Д.А. Мне кажется, это вообще неотъемлемая часть, потому что одно в другое перетекает. Я не имею права этих людей сдавать, но они всё время проявляют себя. Есть такие, которые постоянно мне пишут sms, когда узнают мой номер. Я грохаю сообщения, но они приходят опять и опять. Причём они живут какой-то своей жизнью. Пишут, например, «пойдём в кино», а я ведь никогда не отвечаю. Иногда приходят какие-то советы: «Почитай «Рубашку» Гришковца». Но я благодарна им, потому что проявление чувств – это самое главное.

С.К. А с семьёй восстановили отношения?

Д.А. Я получила диплом, как они хотели, но мама поступила хитро. Она сказала мне: «Ты отучилась, теперь нужно идти работать». Я говорю: «Как же так? Нечестно!» И мы опять поссорились. Закончилось всё «31-й весной» по телевидению. Ну вы понимаете, родителям нужно, чтобы были какие-то подтверждения. Она меня увидела на экране и приняла. Только тогда!

С.К. После того, как достигли успеха, изменилось отношение окружающих?

Д.А. У меня есть друзья, которые точно меня не сдадут, вне зависимости от того, чем я буду заниматься. Для меня этого достаточно, потому что успех мимолётен. А вдруг я завтра потеряю голос… Не дай Бог! Но я знаю, что есть люди, которым я останусь нужна.

С.К. Говорят, всё творчество от страдания. Вот и Вы начали писать после несчастной любви…

Д.А. У меня любовь никогда не вызывала ни страданий, ни печали, наоборот, было от неё очень радостно. Бытует мнение, что «Ночные снайперы» — это грустные песни. Я не согласна. Они – правильные, оптимистичные, на мой взгляд, потому что я никогда не воспринимала любовь как какую-то пытку, для меня это всегда здорово.
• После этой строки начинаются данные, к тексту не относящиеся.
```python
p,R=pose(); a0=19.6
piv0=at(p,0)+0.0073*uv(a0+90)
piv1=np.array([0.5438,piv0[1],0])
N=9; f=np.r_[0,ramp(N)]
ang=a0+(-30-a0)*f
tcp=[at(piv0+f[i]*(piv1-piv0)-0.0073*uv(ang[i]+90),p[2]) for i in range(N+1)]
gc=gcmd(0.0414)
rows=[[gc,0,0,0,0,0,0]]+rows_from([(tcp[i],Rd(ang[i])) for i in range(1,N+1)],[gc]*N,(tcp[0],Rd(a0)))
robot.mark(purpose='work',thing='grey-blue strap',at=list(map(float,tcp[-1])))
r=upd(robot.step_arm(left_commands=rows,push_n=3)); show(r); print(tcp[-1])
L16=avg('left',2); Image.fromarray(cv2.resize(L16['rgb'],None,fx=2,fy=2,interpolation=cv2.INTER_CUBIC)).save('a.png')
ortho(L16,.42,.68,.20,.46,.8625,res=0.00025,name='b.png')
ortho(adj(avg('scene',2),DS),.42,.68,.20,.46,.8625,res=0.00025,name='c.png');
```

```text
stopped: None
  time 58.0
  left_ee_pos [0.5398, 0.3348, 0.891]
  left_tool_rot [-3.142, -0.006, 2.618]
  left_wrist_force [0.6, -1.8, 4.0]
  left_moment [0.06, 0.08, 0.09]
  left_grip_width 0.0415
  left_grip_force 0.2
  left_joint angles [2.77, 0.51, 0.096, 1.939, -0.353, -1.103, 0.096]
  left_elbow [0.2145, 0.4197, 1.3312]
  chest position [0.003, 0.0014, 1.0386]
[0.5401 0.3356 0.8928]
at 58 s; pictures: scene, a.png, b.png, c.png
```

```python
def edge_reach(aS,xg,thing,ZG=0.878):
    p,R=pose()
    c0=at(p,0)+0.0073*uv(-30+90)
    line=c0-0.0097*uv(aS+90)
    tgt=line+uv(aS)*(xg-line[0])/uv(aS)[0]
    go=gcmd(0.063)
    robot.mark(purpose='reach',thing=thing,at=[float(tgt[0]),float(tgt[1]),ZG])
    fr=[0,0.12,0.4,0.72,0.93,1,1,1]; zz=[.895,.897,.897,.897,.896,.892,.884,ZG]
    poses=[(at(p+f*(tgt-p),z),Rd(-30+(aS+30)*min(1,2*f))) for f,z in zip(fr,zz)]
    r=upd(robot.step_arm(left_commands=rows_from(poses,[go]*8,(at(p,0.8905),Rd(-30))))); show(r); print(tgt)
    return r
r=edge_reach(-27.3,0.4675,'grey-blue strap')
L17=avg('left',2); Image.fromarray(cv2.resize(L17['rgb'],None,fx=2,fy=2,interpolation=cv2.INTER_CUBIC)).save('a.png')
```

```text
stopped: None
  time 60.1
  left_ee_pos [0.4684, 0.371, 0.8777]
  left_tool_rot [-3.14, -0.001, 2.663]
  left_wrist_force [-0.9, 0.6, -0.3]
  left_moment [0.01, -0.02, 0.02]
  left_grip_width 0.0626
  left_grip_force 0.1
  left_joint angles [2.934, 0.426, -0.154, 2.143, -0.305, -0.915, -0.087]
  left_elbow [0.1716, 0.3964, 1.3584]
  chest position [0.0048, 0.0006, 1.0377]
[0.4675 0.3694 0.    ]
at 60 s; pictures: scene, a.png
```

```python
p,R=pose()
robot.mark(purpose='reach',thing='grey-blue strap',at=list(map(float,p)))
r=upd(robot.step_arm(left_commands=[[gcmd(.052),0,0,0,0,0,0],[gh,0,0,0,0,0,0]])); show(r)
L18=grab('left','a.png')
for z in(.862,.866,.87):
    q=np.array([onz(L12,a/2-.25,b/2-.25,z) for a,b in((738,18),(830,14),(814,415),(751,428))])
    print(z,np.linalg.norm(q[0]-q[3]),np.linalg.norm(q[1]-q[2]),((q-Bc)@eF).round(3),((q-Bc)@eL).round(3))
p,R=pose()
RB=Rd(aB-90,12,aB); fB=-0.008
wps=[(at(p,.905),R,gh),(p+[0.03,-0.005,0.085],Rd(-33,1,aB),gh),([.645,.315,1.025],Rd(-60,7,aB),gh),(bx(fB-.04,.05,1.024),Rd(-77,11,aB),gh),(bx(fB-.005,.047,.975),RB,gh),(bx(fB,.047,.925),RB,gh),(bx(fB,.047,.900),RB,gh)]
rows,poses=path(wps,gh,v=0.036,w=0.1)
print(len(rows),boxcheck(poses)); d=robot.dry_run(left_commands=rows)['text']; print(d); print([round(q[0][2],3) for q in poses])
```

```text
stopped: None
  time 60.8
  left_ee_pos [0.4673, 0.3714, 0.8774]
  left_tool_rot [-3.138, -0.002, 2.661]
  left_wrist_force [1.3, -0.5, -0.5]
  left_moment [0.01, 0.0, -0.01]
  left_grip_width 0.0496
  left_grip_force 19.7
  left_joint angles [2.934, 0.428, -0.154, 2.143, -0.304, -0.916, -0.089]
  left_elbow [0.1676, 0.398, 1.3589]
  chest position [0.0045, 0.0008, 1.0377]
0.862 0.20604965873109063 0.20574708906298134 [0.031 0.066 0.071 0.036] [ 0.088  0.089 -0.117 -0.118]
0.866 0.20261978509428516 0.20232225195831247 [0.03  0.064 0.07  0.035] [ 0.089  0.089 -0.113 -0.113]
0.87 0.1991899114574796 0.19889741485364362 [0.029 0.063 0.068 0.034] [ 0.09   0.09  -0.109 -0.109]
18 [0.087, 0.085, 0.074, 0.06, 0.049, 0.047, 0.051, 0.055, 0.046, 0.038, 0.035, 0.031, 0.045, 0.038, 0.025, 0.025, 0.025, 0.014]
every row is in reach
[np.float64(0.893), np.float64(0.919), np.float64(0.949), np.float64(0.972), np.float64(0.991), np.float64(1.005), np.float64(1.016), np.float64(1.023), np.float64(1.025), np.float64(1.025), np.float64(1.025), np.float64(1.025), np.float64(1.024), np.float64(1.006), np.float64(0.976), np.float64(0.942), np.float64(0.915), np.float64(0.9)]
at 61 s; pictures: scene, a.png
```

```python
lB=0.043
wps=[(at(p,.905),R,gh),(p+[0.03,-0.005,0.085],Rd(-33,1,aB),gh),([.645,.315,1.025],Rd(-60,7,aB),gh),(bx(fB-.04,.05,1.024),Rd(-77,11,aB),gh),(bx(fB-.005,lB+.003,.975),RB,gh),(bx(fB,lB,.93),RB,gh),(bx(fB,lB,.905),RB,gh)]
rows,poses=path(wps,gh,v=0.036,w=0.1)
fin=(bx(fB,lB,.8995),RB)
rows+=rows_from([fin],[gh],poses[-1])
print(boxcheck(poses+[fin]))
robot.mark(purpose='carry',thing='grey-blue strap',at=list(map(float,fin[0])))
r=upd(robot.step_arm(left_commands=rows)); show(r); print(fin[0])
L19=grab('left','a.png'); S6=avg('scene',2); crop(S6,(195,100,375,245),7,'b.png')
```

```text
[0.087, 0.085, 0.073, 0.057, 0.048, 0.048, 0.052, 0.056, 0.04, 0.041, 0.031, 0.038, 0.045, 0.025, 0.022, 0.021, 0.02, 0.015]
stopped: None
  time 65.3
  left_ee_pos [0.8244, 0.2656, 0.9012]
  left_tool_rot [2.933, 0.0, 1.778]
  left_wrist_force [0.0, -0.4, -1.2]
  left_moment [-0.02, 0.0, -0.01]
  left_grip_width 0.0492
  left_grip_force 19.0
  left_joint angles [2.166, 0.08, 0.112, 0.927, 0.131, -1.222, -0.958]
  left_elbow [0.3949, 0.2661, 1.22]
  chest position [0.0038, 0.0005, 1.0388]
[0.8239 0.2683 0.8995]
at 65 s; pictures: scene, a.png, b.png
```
С.К. Стихи свои не издавали?

Д.А. Издавала. Я намеренно различаю тексты и стихотворения, это абсолютно разные истории. Стихотворения никогда не ложатся на музыку, для меня это совсем другой жанр. А когда я пишу песню, точно знаю, что это будет песня. Сейчас у нас готовится очередная книжка «Катастрофически», в которую войдут и стихи, и тексты.

С.К. Вы поёте для своих на кухне?

Д.А. Конечно, я их терроризирую просто, пою им песни сразу, как только их напишу, а потом говорю: «А можно ещё раз спеть? А можно ещё раз? А можно ещё?..» Новое – оно же всегда с такой кровью…

С.К. А в компаниях, когда просят, поёте?

Д.А. Почему бы нет? Правда, я не очень люблю это делать, потому что мне кажется, можно и поговорить, зачем сразу петь.

С.К. Самое необычное место, где приходилось петь?

Д.А. Пожалуй, что в самолёте. В 1995 году мы летели с фестиваля в Тюмени в Питер. Подошёл парень и говорит: «Вы вчера пели, у меня жена сходила на концерт, а я не успел. Можете сейчас спеть?» Мы говорим: «Можем!» Летели практически одни нефтяники, и все набились в салон – слушать нас. Мы стали петь песню «Русский пассажир», которая начинается со слов «Жить осталось чуть-чуть!» Очень хорошо пелось, на высоте 10 тысяч.

С.К. Вам важны награды за творчество?

Д.А. Самое главное признание – это публика. Можно напрячься и вспомнить все бумажки, которые мы получали, но я этого делать не буду. Приведу совсем другой пример. Позавчера 65-летняя мама нашего директора слушала последний альбом «Снайперов» и плакала. Вот это клёво! Она понимает меня, 30-летнюю соплю. Вот это, я знаю, настоящее и важное для меня.

С.К. Чем могли бы заняться, если бы пришлось оставить музыку?

Д.А. Могу пойти учить студентов, могу работать «бомбилой», потому что умею водить машину, могу разводить собак, потому что у меня есть сенбернар, могу просто сидеть дома и рожать детей. Я не загадываю.

С.К. Что для Вас значит музыка?

Д.А. Я без неё жить не могу. Я прекрасно знаю, что если меня её лишить, то я закончусь. Я очень боюсь оглохнуть – ну кому нужен глухой музыкант, никому, а Бетховен был один – больше не будет. Я даже боюсь нырять и не ныряю никогда, потому что у меня могут лопнуть барабанные перепонки. Мне музыка нужна, чтобы жить. Без всего можно остаться, но только не без неё!